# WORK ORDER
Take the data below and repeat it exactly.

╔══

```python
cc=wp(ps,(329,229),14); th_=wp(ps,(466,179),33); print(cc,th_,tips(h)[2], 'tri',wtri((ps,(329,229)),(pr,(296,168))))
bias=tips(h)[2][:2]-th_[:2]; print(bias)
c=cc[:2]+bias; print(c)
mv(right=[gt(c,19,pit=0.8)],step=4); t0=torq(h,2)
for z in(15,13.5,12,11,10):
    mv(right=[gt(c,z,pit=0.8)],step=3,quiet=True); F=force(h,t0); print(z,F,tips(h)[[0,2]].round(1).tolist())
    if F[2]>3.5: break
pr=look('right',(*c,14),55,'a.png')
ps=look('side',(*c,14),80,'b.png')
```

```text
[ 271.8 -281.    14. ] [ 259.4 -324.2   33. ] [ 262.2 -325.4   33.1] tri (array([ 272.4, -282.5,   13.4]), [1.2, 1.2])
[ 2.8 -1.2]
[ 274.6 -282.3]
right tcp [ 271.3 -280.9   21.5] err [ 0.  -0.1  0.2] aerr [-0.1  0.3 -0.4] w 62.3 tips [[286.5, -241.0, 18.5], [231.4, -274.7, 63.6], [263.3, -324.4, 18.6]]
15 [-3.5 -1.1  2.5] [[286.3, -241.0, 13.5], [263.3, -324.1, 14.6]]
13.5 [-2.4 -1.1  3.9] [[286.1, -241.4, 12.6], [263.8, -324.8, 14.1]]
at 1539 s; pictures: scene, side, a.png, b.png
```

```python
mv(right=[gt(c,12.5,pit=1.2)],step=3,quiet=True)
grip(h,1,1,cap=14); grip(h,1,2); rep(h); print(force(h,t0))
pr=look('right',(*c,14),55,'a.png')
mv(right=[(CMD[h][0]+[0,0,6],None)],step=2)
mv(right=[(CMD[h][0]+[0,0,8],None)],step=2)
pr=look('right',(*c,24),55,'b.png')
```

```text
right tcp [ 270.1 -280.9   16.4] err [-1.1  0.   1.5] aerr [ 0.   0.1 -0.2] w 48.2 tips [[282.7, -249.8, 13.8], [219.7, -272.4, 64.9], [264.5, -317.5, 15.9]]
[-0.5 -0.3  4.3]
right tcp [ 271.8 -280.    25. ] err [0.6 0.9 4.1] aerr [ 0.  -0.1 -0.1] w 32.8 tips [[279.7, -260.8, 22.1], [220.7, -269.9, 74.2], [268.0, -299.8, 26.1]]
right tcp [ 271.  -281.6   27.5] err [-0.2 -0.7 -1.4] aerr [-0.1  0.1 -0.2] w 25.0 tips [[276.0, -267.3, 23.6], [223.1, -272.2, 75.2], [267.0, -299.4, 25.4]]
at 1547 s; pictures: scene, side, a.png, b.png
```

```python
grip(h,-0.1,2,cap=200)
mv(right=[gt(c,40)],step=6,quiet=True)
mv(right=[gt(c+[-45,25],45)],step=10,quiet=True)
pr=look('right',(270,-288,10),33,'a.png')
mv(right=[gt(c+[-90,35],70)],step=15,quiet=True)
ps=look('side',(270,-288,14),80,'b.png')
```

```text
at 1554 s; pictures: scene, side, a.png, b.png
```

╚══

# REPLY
```python
cc=wp(ps,(329,229),14); th_=wp(ps,(466,179),33); print(cc,th_,tips(h)[2], 'tri',wtri((ps,(329,229)),(pr,(296,168))))
bias=tips(h)[2][:2]-th_[:2]; print(bias)
c=cc[:2]+bias; print(c)
mv(right=[gt(c,19,pit=0.8)],step=4); t0=torq(h,2)
for z in(15,13.5,12,11,10):
    mv(right=[gt(c,z,pit=0.8)],step=3,quiet=True); F=force(h,t0); print(z,F,tips(h)[[0,2]].round(1).tolist())
    if F[2]>3.5: break
pr=look('right',(*c,14),55,'a.png')
ps=look('side',(*c,14),80,'b.png')
```

```text
[ 271.8 -281.    14. ] [ 259.4 -324.2   33. ] [ 262.2 -325.4   33.1] tri (array([ 272.4, -282.5,   13.4]), [1.2, 1.2])
[ 2.8 -1.2]
[ 274.6 -282.3]
right tcp [ 271.3 -280.9   21.5] err [ 0.  -0.1  0.2] aerr [-0.1  0.3 -0.4] w 62.3 tips [[286.5, -241.0, 18.5], [231.4, -274.7, 63.6], [263.3, -324.4, 18.6]]
15 [-3.5 -1.1  2.5] [[286.3, -241.0, 13.5], [263.3, -324.1, 14.6]]
13.5 [-2.4 -1.1  3.9] [[286.1, -241.4, 12.6], [263.8, -324.8, 14.1]]
at 1539 s; pictures: scene, side, a.png, b.png
```

```python
mv(right=[gt(c,12.5,pit=1.2)],step=3,quiet=True)
grip(h,1,1,cap=14); grip(h,1,2); rep(h); print(force(h,t0))
pr=look('right',(*c,14),55,'a.png')
mv(right=[(CMD[h][0]+[0,0,6],None)],step=2)
mv(right=[(CMD[h][0]+[0,0,8],None)],step=2)
pr=look('right',(*c,24),55,'b.png')
```

```text
right tcp [ 270.1 -280.9   16.4] err [-1.1  0.   1.5] aerr [ 0.   0.1 -0.2] w 48.2 tips [[282.7, -249.8, 13.8], [219.7, -272.4, 64.9], [264.5, -317.5, 15.9]]
[-0.5 -0.3  4.3]
right tcp [ 271.8 -280.    25. ] err [0.6 0.9 4.1] aerr [ 0.  -0.1 -0.1] w 32.8 tips [[279.7, -260.8, 22.1], [220.7, -269.9, 74.2], [268.0, -299.8, 26.1]]
right tcp [ 271.  -281.6   27.5] err [-0.2 -0.7 -1.4] aerr [-0.1  0.1 -0.2] w 25.0 tips [[276.0, -267.3, 23.6], [223.1, -272.2, 75.2], [267.0, -299.4, 25.4]]
at 1547 s; pictures: scene, side, a.png, b.png
```

```python
grip(h,-0.1,2,cap=200)
mv(right=[gt(c,40)],step=6,quiet=True)
mv(right=[gt(c+[-45,25],45)],step=10,quiet=True)
pr=look('right',(270,-288,10),33,'a.png')
mv(right=[gt(c+[-90,35],70)],step=15,quiet=True)
ps=look('side',(270,-288,14),80,'b.png')
```

```text
at 1554 s; pictures: scene, side, a.png, b.png
```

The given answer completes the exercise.